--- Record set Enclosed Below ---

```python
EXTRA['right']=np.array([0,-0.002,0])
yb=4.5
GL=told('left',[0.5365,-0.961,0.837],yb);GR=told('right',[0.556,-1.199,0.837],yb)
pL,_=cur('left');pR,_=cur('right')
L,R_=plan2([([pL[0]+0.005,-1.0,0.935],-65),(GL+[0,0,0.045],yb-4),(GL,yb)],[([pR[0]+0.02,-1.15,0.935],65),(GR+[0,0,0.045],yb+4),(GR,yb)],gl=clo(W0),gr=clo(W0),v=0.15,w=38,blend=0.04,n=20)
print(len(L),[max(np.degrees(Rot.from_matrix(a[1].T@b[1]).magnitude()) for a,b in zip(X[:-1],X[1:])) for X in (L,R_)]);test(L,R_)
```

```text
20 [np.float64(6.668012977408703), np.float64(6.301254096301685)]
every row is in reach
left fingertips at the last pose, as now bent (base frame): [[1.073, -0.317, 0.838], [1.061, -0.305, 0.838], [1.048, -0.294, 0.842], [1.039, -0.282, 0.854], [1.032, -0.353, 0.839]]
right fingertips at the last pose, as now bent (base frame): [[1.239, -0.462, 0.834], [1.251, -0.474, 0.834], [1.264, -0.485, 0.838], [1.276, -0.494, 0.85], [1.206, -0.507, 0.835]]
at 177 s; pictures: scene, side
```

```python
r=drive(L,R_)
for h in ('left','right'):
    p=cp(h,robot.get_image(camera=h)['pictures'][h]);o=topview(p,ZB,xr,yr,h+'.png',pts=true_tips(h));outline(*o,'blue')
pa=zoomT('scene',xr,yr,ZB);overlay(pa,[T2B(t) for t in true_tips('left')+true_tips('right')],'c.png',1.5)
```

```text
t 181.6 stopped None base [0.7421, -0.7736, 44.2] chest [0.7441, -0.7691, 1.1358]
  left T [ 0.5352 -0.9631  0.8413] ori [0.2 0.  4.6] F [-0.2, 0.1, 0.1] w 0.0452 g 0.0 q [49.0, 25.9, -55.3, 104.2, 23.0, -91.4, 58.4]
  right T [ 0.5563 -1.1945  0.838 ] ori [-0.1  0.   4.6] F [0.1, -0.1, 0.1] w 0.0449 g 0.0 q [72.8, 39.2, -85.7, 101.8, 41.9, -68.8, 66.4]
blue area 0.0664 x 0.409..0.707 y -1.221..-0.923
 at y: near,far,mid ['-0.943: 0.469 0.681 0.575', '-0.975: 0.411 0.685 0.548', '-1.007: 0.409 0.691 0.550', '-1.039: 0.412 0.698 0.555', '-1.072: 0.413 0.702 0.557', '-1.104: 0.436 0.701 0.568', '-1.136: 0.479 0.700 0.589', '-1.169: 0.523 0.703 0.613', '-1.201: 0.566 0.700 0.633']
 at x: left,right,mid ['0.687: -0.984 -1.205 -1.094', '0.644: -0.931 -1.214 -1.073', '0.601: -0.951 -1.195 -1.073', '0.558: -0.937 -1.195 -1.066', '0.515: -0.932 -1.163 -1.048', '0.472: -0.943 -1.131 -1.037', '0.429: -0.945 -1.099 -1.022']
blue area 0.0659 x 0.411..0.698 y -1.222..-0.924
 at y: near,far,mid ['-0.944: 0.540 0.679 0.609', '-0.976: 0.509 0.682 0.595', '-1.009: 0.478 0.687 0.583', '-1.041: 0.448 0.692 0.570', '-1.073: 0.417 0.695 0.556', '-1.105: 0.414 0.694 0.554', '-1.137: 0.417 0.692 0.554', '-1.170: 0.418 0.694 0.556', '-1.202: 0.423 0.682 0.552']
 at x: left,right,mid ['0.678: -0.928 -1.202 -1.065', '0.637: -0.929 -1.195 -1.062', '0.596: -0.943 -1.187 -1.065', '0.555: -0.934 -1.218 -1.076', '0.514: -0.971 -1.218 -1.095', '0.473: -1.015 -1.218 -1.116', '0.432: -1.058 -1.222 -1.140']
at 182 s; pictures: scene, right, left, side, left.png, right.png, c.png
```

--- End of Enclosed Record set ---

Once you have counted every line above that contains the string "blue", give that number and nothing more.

3